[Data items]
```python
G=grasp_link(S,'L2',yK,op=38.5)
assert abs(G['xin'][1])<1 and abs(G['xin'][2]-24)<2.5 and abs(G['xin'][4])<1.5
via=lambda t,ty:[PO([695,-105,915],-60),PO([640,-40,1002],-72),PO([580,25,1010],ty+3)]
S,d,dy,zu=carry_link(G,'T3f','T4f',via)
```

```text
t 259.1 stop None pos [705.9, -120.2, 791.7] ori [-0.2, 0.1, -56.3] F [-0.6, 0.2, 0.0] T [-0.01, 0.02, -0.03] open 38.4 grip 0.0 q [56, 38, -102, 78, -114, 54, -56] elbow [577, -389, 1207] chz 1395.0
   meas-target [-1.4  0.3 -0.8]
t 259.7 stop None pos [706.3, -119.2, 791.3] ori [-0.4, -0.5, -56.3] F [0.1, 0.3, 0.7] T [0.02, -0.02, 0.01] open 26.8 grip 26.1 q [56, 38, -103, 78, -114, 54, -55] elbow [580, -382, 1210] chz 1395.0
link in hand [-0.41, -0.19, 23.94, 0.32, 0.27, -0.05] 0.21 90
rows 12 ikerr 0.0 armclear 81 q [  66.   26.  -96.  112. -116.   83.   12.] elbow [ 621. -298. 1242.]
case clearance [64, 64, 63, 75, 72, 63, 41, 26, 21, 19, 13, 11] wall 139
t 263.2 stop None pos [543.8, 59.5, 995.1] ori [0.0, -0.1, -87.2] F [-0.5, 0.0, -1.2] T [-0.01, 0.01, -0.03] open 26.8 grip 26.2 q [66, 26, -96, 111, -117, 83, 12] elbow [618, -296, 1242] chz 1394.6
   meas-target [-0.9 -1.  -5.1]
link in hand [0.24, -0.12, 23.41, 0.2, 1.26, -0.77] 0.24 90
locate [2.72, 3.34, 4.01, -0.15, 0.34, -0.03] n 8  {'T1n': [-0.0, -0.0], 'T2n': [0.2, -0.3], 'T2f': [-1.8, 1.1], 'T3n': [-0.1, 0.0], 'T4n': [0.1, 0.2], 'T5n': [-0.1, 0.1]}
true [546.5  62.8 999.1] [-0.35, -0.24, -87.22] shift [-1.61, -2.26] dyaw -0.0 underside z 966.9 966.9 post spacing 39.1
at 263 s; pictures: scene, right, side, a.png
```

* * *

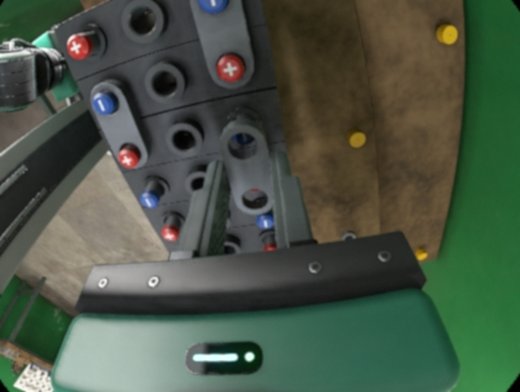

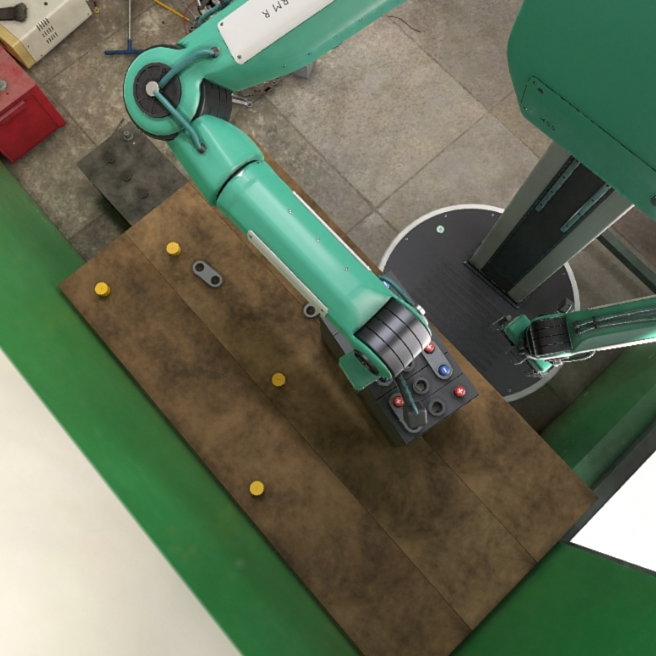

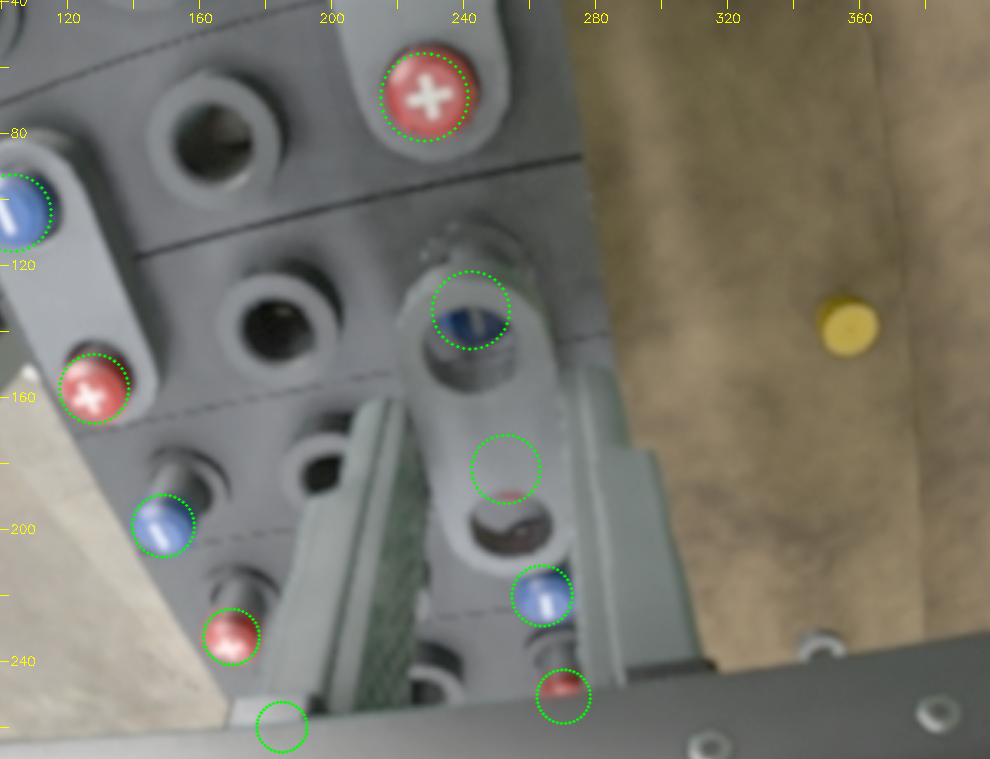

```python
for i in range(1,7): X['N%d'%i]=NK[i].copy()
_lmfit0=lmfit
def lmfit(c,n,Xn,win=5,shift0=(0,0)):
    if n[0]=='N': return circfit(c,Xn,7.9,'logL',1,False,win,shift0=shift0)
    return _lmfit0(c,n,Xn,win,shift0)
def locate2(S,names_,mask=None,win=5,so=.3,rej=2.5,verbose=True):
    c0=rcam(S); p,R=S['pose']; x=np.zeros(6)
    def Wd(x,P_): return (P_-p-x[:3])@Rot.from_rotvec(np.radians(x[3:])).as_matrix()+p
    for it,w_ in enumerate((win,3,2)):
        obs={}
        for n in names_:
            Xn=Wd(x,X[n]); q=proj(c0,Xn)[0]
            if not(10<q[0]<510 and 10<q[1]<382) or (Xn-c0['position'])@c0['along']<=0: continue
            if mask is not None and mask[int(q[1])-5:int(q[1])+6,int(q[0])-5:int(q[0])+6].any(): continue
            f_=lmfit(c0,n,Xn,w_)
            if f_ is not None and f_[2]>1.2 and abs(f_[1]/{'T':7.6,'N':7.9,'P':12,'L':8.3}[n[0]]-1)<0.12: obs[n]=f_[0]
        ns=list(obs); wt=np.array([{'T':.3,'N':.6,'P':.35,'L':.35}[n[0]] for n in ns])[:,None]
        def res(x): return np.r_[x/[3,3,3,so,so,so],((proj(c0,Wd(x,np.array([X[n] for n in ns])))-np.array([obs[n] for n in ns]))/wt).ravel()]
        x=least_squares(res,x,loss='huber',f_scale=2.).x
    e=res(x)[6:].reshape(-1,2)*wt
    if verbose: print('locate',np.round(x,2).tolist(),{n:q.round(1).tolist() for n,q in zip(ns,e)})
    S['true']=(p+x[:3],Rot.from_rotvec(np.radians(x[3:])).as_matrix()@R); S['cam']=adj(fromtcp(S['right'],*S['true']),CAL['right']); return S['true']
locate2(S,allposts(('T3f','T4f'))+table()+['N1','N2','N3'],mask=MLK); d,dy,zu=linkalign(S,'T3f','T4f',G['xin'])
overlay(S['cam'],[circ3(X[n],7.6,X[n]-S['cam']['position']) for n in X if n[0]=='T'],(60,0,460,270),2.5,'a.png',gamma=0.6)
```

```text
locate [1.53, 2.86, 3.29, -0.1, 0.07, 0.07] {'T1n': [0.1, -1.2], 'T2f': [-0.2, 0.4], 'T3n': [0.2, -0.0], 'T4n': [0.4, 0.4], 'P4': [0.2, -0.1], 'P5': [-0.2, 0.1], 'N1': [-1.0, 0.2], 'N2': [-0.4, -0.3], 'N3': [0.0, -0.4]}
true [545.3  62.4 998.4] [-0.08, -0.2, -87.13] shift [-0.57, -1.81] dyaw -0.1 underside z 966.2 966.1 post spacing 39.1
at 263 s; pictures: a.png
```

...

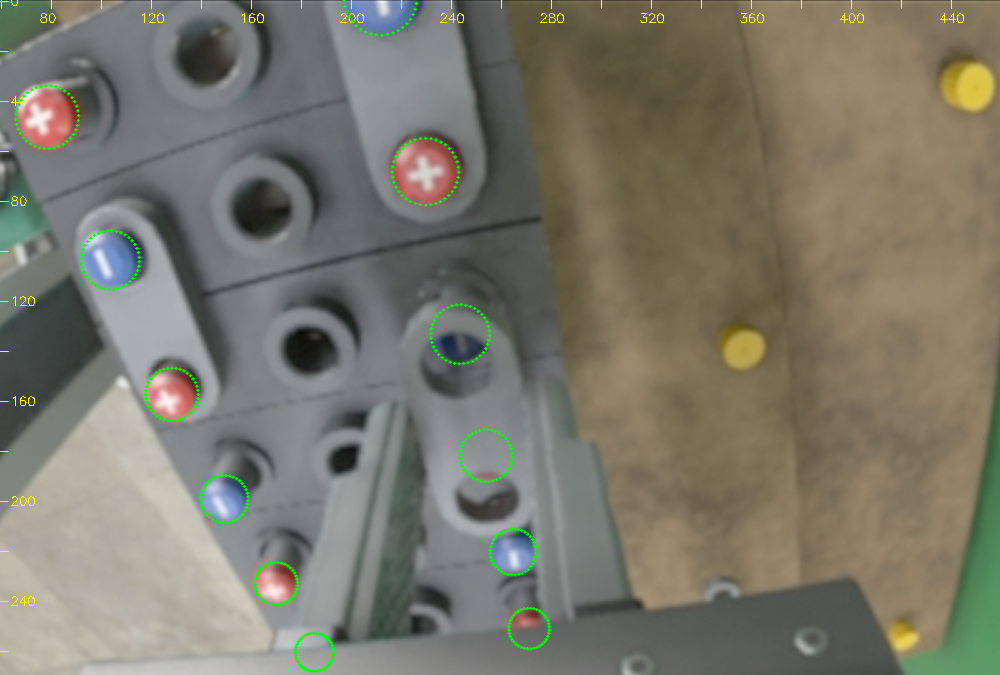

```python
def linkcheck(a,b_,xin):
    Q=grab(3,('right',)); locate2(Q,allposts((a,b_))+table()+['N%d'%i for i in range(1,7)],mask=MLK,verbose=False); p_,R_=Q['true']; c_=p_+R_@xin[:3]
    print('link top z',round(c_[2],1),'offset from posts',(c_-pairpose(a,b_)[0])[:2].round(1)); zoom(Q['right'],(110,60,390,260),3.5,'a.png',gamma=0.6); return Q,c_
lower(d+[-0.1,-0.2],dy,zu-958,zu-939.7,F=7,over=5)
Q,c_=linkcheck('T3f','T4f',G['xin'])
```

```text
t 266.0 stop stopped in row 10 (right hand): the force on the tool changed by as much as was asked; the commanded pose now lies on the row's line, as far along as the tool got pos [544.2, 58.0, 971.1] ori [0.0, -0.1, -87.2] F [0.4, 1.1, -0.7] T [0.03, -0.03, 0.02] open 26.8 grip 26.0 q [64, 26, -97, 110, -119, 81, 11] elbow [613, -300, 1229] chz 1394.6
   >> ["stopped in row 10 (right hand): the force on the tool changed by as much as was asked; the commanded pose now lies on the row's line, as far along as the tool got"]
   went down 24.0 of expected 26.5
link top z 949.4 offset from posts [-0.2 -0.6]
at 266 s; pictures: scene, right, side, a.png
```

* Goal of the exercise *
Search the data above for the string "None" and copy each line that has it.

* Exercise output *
t 259.1 stop None pos [705.9, -120.2, 791.7] ori [-0.2, 0.1, -56.3] F [-0.6, 0.2, 0.0] T [-0.01, 0.02, -0.03] open 38.4 grip 0.0 q [56, 38, -102, 78, -114, 54, -56] elbow [577, -389, 1207] chz 1395.0
t 259.7 stop None pos [706.3, -119.2, 791.3] ori [-0.4, -0.5, -56.3] F [0.1, 0.3, 0.7] T [0.02, -0.02, 0.01] open 26.8 grip 26.1 q [56, 38, -103, 78, -114, 54, -55] elbow [580, -382, 1210] chz 1395.0
t 263.2 stop None pos [543.8, 59.5, 995.1] ori [0.0, -0.1, -87.2] F [-0.5, 0.0, -1.2] T [-0.01, 0.01, -0.03] open 26.8 grip 26.2 q [66, 26, -96, 111, -117, 83, 12] elbow [618, -296, 1242] chz 1394.6
def locate2(S,names_,mask=None,win=5,so=.3,rej=2.5,verbose=True):
            if mask is not None and mask[int(q[1])-5:int(q[1])+6,int(q[0])-5:int(q[0])+6].any(): continue
            if f_ is not None and f_[2]>1.2 and abs(f_[1]/{'T':7.6,'N':7.9,'P':12,'L':8.3}[n[0]]-1)<0.12: obs[n]=f_[0]
        ns=list(obs); wt=np.array([{'T':.3,'N':.6,'P':.35,'L':.35}[n[0]] for n in ns])[:,None]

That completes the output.